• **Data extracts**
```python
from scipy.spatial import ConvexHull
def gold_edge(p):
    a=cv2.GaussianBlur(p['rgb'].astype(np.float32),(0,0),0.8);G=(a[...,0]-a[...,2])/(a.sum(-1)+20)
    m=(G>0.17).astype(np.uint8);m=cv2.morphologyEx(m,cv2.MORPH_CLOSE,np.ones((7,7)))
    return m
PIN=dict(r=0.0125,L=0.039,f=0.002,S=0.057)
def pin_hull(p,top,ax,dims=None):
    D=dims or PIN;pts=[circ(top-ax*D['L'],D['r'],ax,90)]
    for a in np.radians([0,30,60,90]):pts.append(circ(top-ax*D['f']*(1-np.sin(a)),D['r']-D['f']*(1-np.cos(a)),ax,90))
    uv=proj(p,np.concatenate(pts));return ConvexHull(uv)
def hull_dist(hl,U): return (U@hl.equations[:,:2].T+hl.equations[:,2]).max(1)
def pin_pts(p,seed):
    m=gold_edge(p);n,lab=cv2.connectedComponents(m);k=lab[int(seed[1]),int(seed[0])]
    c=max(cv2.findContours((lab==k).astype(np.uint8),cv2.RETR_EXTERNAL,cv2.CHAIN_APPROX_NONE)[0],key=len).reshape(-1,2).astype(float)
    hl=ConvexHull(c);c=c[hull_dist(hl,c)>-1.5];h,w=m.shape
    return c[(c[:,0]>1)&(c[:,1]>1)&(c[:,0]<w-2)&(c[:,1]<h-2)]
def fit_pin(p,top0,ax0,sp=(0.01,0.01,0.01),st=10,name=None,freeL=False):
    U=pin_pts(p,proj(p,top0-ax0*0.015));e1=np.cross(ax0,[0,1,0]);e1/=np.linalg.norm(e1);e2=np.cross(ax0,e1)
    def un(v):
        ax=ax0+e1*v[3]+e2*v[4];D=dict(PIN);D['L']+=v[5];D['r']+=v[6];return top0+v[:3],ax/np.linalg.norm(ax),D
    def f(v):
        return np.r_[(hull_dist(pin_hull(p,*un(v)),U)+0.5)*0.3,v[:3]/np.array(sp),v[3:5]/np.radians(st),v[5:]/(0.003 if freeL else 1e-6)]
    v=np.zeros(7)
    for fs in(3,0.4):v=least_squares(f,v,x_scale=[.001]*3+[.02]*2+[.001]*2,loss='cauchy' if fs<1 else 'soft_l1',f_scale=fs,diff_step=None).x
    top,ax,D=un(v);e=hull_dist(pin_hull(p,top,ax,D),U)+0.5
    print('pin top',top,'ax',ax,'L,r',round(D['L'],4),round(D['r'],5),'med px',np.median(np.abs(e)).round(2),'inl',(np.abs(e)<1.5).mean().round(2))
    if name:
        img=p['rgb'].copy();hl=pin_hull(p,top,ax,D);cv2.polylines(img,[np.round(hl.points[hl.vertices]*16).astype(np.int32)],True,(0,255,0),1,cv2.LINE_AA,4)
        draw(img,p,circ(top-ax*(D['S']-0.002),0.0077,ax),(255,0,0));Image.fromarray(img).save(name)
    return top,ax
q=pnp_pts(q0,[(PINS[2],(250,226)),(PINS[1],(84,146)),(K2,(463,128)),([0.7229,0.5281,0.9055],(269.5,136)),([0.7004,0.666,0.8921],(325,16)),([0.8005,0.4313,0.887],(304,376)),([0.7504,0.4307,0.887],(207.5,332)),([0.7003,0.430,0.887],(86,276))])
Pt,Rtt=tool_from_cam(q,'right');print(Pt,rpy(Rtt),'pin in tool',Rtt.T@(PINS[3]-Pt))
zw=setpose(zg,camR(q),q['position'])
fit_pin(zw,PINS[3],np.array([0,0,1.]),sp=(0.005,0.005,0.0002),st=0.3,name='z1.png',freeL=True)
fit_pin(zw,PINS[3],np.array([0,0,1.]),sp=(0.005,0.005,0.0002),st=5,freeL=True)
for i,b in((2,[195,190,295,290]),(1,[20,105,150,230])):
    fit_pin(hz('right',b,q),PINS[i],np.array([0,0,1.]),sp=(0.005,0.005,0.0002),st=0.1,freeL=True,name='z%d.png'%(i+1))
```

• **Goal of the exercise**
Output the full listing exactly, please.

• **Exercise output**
```python
from scipy.spatial import ConvexHull
def gold_edge(p):
    a=cv2.GaussianBlur(p['rgb'].astype(np.float32),(0,0),0.8);G=(a[...,0]-a[...,2])/(a.sum(-1)+20)
    m=(G>0.17).astype(np.uint8);m=cv2.morphologyEx(m,cv2.MORPH_CLOSE,np.ones((7,7)))
    return m
PIN=dict(r=0.0125,L=0.039,f=0.002,S=0.057)
def pin_hull(p,top,ax,dims=None):
    D=dims or PIN;pts=[circ(top-ax*D['L'],D['r'],ax,90)]
    for a in np.radians([0,30,60,90]):pts.append(circ(top-ax*D['f']*(1-np.sin(a)),D['r']-D['f']*(1-np.cos(a)),ax,90))
    uv=proj(p,np.concatenate(pts));return ConvexHull(uv)
def hull_dist(hl,U): return (U@hl.equations[:,:2].T+hl.equations[:,2]).max(1)
def pin_pts(p,seed):
    m=gold_edge(p);n,lab=cv2.connectedComponents(m);k=lab[int(seed[1]),int(seed[0])]
    c=max(cv2.findContours((lab==k).astype(np.uint8),cv2.RETR_EXTERNAL,cv2.CHAIN_APPROX_NONE)[0],key=len).reshape(-1,2).astype(float)
    hl=ConvexHull(c);c=c[hull_dist(hl,c)>-1.5];h,w=m.shape
    return c[(c[:,0]>1)&(c[:,1]>1)&(c[:,0]<w-2)&(c[:,1]<h-2)]
def fit_pin(p,top0,ax0,sp=(0.01,0.01,0.01),st=10,name=None,freeL=False):
    U=pin_pts(p,proj(p,top0-ax0*0.015));e1=np.cross(ax0,[0,1,0]);e1/=np.linalg.norm(e1);e2=np.cross(ax0,e1)
    def un(v):
        ax=ax0+e1*v[3]+e2*v[4];D=dict(PIN);D['L']+=v[5];D['r']+=v[6];return top0+v[:3],ax/np.linalg.norm(ax),D
    def f(v):
        return np.r_[(hull_dist(pin_hull(p,*un(v)),U)+0.5)*0.3,v[:3]/np.array(sp),v[3:5]/np.radians(st),v[5:]/(0.003 if freeL else 1e-6)]
    v=np.zeros(7)
    for fs in(3,0.4):v=least_squares(f,v,x_scale=[.001]*3+[.02]*2+[.001]*2,loss='cauchy' if fs<1 else 'soft_l1',f_scale=fs,diff_step=None).x
    top,ax,D=un(v);e=hull_dist(pin_hull(p,top,ax,D),U)+0.5
    print('pin top',top,'ax',ax,'L,r',round(D['L'],4),round(D['r'],5),'med px',np.median(np.abs(e)).round(2),'inl',(np.abs(e)<1.5).mean().round(2))
    if name:
        img=p['rgb'].copy();hl=pin_hull(p,top,ax,D);cv2.polylines(img,[np.round(hl.points[hl.vertices]*16).astype(np.int32)],True,(0,255,0),1,cv2.LINE_AA,4)
        draw(img,p,circ(top-ax*(D['S']-0.002),0.0077,ax),(255,0,0));Image.fromarray(img).save(name)
    return top,ax
q=pnp_pts(q0,[(PINS[2],(250,226)),(PINS[1],(84,146)),(K2,(463,128)),([0.7229,0.5281,0.9055],(269.5,136)),([0.7004,0.666,0.8921],(325,16)),([0.8005,0.4313,0.887],(304,376)),([0.7504,0.4307,0.887],(207.5,332)),([0.7003,0.430,0.887],(86,276))])
Pt,Rtt=tool_from_cam(q,'right');print(Pt,rpy(Rtt),'pin in tool',Rtt.T@(PINS[3]-Pt))
zw=setpose(zg,camR(q),q['position'])
fit_pin(zw,PINS[3],np.array([0,0,1.]),sp=(0.005,0.005,0.0002),st=0.3,name='z1.png',freeL=True)
fit_pin(zw,PINS[3],np.array([0,0,1.]),sp=(0.005,0.005,0.0002),st=5,freeL=True)
for i,b in((2,[195,190,295,290]),(1,[20,105,150,230])):
    fit_pin(hz('right',b,q),PINS[i],np.array([0,0,1.]),sp=(0.005,0.005,0.0002),st=0.1,freeL=True,name='z%d.png'%(i+1))
```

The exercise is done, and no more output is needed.